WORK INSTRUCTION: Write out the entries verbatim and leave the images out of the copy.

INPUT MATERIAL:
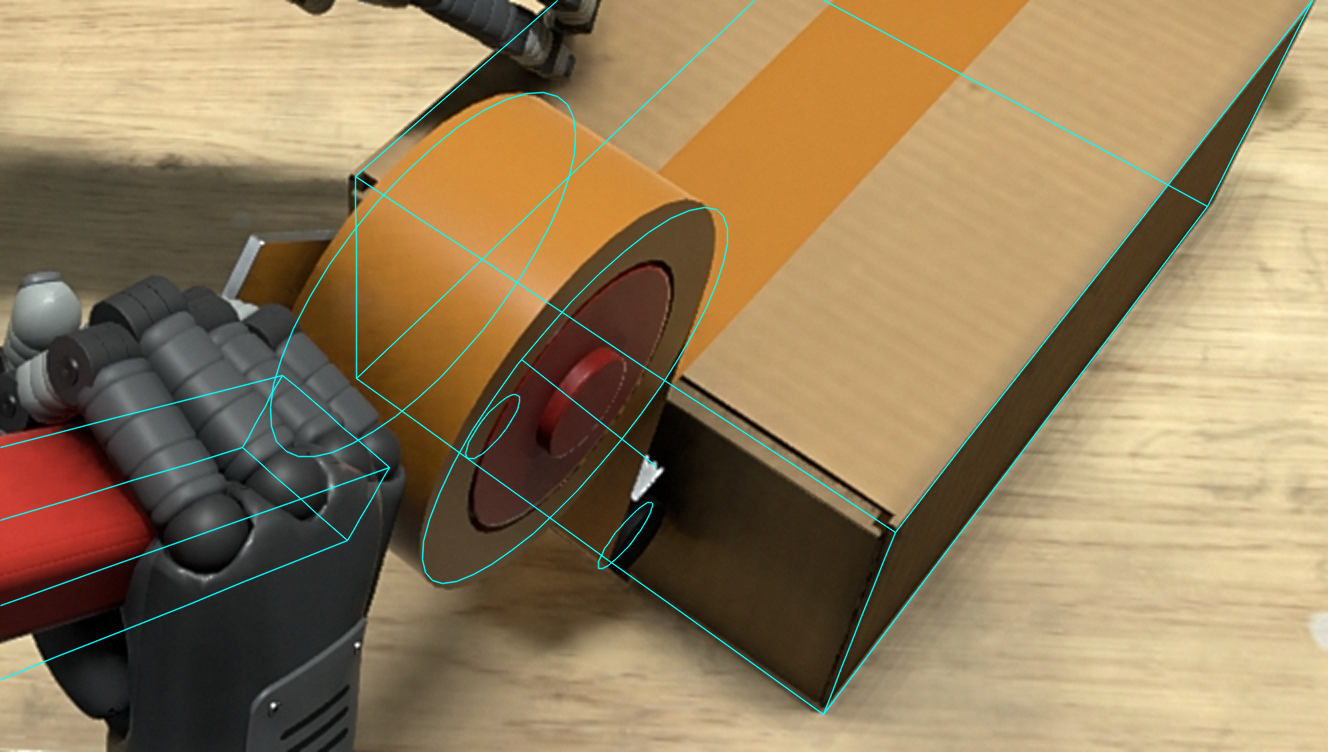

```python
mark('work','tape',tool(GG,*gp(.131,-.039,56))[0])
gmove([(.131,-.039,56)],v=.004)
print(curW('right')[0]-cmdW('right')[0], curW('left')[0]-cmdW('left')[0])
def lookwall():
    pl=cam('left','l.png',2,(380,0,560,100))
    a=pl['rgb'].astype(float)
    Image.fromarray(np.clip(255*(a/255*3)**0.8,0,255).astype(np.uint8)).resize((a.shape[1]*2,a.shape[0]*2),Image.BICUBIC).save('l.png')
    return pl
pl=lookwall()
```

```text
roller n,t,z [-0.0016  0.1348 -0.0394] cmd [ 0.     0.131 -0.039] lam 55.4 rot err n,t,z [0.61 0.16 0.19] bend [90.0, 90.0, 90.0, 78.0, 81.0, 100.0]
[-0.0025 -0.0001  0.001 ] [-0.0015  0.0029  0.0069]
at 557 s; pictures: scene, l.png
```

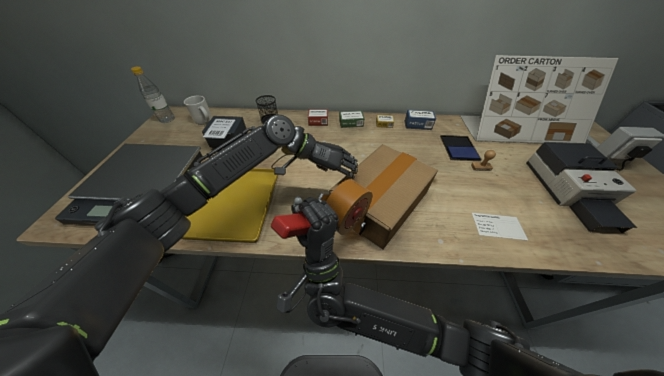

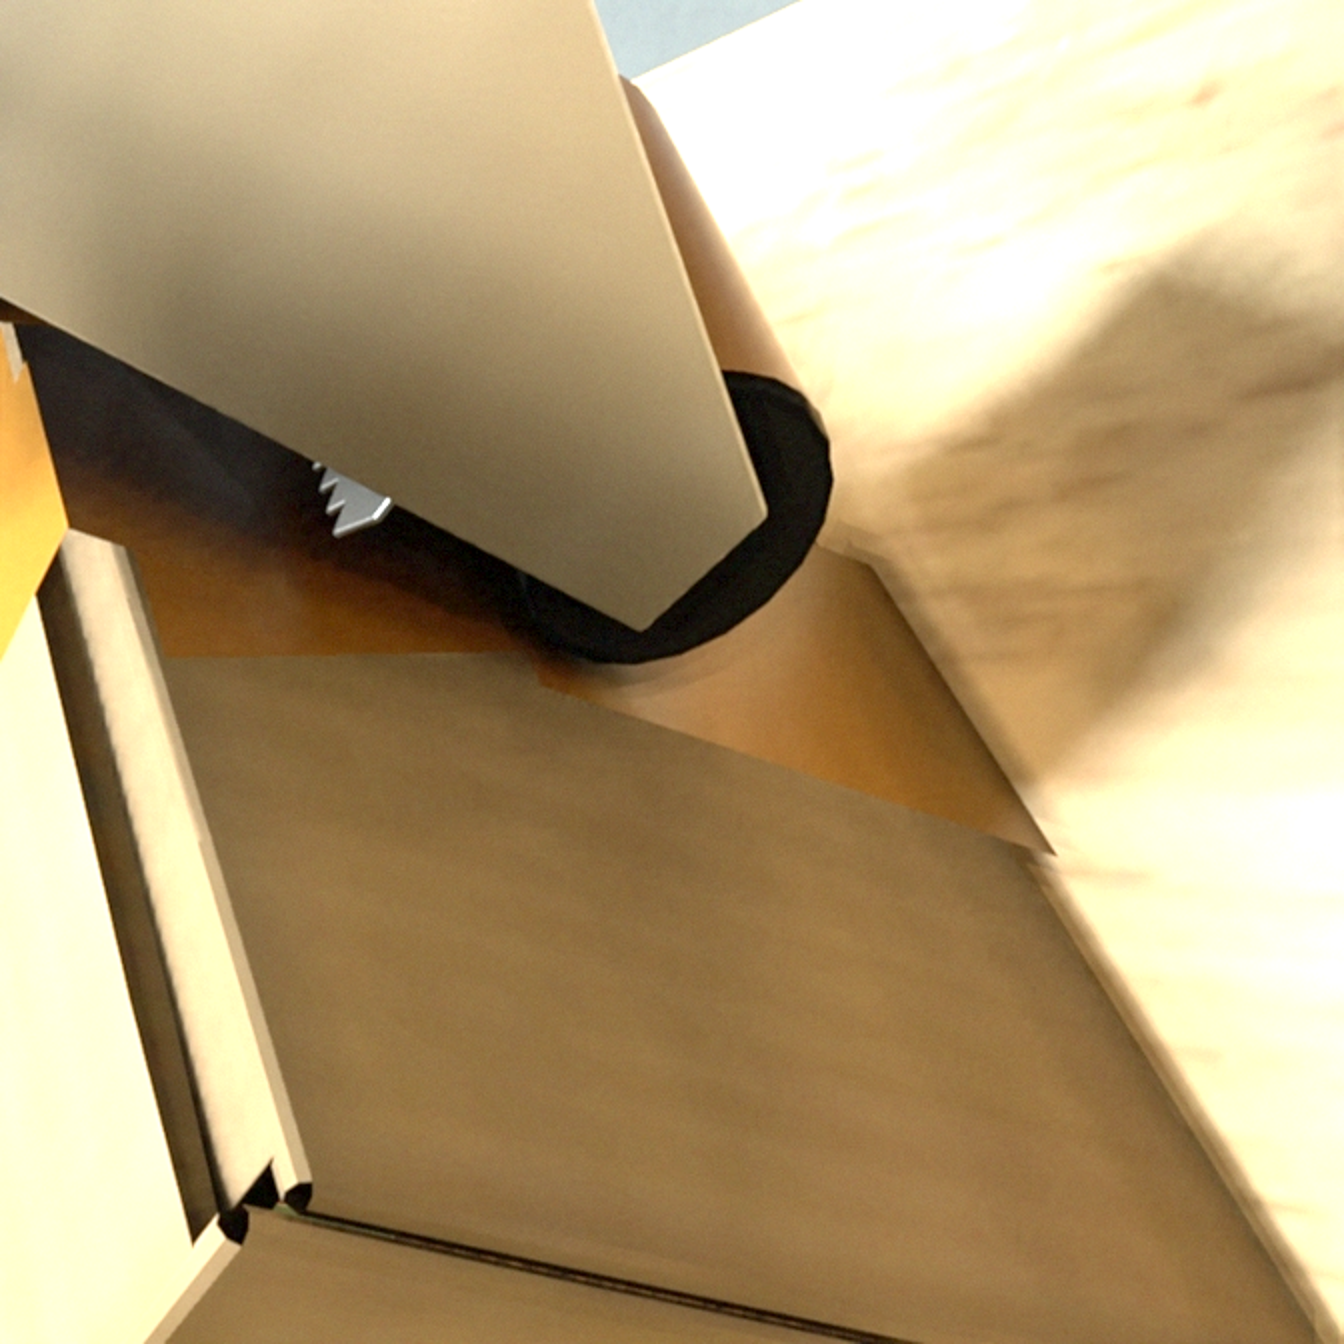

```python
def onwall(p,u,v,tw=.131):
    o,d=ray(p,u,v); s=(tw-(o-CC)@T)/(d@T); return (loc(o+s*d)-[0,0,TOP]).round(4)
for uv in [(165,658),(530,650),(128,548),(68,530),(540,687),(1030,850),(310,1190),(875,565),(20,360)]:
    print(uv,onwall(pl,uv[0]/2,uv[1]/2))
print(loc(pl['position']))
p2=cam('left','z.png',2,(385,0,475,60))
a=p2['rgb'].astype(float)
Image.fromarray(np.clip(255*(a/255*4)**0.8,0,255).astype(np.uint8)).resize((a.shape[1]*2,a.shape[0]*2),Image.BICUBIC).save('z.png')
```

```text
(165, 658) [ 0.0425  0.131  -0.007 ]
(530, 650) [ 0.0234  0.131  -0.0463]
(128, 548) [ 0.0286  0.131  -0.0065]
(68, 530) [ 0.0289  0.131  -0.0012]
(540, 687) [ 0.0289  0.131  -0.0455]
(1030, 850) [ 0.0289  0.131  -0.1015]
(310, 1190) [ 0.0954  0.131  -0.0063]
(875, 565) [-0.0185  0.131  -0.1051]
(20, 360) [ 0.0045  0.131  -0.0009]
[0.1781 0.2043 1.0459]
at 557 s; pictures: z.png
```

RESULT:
```python
mark('work','tape',tool(GG,*gp(.131,-.039,56))[0])
gmove([(.131,-.039,56)],v=.004)
print(curW('right')[0]-cmdW('right')[0], curW('left')[0]-cmdW('left')[0])
def lookwall():
    pl=cam('left','l.png',2,(380,0,560,100))
    a=pl['rgb'].astype(float)
    Image.fromarray(np.clip(255*(a/255*3)**0.8,0,255).astype(np.uint8)).resize((a.shape[1]*2,a.shape[0]*2),Image.BICUBIC).save('l.png')
    return pl
pl=lookwall()
```

```text
roller n,t,z [-0.0016  0.1348 -0.0394] cmd [ 0.     0.131 -0.039] lam 55.4 rot err n,t,z [0.61 0.16 0.19] bend [90.0, 90.0, 90.0, 78.0, 81.0, 100.0]
[-0.0025 -0.0001  0.001 ] [-0.0015  0.0029  0.0069]
at 557 s; pictures: scene, l.png
```



```python
def onwall(p,u,v,tw=.131):
    o,d=ray(p,u,v); s=(tw-(o-CC)@T)/(d@T); return (loc(o+s*d)-[0,0,TOP]).round(4)
for uv in [(165,658),(530,650),(128,548),(68,530),(540,687),(1030,850),(310,1190),(875,565),(20,360)]:
    print(uv,onwall(pl,uv[0]/2,uv[1]/2))
print(loc(pl['position']))
p2=cam('left','z.png',2,(385,0,475,60))
a=p2['rgb'].astype(float)
Image.fromarray(np.clip(255*(a/255*4)**0.8,0,255).astype(np.uint8)).resize((a.shape[1]*2,a.shape[0]*2),Image.BICUBIC).save('z.png')
```

```text
(165, 658) [ 0.0425  0.131  -0.007 ]
(530, 650) [ 0.0234  0.131  -0.0463]
(128, 548) [ 0.0286  0.131  -0.0065]
(68, 530) [ 0.0289  0.131  -0.0012]
(540, 687) [ 0.0289  0.131  -0.0455]
(1030, 850) [ 0.0289  0.131  -0.1015]
(310, 1190) [ 0.0954  0.131  -0.0063]
(875, 565) [-0.0185  0.131  -0.1051]
(20, 360) [ 0.0045  0.131  -0.0009]
[0.1781 0.2043 1.0459]
at 557 s; pictures: z.png
```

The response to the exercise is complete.